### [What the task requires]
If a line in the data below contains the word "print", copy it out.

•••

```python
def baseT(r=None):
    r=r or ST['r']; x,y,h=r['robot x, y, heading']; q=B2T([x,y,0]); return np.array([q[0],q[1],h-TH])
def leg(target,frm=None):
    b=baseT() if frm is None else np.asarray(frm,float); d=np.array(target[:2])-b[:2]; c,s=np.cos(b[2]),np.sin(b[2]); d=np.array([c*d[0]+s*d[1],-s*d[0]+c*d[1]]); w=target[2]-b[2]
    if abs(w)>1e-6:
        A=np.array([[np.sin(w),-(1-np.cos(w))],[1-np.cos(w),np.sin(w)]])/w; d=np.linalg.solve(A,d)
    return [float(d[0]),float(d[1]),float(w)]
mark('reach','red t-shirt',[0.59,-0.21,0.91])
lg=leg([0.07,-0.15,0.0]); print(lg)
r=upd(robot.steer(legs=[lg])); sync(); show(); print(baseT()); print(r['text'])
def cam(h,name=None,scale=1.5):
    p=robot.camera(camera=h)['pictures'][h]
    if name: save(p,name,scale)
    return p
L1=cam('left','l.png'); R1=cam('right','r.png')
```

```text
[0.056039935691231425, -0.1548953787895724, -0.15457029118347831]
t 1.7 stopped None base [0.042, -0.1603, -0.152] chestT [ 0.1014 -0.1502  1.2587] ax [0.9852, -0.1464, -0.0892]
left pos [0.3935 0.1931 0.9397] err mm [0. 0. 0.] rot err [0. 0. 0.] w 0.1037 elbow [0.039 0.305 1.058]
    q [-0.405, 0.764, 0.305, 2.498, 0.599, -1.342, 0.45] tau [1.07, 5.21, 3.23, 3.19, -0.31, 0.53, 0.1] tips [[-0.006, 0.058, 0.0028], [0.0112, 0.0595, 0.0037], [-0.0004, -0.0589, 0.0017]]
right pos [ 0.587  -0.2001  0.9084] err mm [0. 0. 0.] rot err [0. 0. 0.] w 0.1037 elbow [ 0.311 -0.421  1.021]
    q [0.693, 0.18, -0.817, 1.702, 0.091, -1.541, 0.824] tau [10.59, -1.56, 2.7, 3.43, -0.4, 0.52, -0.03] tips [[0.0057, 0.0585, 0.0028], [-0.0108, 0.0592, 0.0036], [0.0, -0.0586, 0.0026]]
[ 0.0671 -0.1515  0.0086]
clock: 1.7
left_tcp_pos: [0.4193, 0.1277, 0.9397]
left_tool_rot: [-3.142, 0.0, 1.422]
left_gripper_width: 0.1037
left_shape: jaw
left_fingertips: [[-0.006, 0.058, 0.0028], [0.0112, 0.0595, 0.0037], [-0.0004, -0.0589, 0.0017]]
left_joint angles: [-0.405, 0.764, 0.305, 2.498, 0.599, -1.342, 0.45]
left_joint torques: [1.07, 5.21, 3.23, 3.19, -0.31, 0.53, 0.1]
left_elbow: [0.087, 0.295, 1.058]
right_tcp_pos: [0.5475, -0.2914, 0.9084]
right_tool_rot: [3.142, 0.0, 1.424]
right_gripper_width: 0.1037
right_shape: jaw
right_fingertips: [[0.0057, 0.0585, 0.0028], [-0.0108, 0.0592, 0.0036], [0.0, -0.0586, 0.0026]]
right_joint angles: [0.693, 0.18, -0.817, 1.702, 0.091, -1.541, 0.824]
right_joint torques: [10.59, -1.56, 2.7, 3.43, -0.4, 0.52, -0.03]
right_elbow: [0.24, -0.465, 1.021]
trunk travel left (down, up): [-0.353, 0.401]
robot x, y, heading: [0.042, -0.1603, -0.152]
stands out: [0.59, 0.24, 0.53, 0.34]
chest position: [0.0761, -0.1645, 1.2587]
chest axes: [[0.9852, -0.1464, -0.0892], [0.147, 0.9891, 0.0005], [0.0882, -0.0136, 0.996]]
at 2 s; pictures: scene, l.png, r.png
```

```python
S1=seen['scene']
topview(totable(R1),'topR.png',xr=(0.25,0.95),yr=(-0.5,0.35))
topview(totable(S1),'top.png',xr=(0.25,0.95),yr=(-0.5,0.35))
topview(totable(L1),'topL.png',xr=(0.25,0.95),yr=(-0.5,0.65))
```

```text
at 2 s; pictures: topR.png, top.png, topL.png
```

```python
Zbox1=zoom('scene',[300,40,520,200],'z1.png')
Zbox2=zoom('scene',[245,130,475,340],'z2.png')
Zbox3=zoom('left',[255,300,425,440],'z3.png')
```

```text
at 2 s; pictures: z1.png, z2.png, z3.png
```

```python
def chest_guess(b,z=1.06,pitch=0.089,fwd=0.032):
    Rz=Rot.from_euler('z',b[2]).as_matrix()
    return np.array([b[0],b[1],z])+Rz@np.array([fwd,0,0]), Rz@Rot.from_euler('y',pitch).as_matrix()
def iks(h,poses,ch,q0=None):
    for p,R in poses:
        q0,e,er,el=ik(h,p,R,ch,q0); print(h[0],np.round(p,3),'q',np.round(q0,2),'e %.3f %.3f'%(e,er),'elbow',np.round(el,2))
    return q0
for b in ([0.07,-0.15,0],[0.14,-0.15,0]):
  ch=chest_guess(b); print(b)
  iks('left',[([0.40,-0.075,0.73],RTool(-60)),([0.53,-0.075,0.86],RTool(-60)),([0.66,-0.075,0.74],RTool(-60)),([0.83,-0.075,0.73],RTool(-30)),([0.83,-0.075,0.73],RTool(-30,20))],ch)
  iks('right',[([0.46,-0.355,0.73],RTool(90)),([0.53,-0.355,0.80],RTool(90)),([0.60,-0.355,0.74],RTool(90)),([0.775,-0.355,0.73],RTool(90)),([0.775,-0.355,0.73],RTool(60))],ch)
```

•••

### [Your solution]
lg=leg([0.07,-0.15,0.0]); print(lg)
r=upd(robot.steer(legs=[lg])); sync(); show(); print(baseT()); print(r['text'])
        q0,e,er,el=ik(h,p,R,ch,q0); print(h[0],np.round(p,3),'q',np.round(q0,2),'e %.3f %.3f'%(e,er),'elbow',np.round(el,2))
  ch=chest_guess(b); print(b)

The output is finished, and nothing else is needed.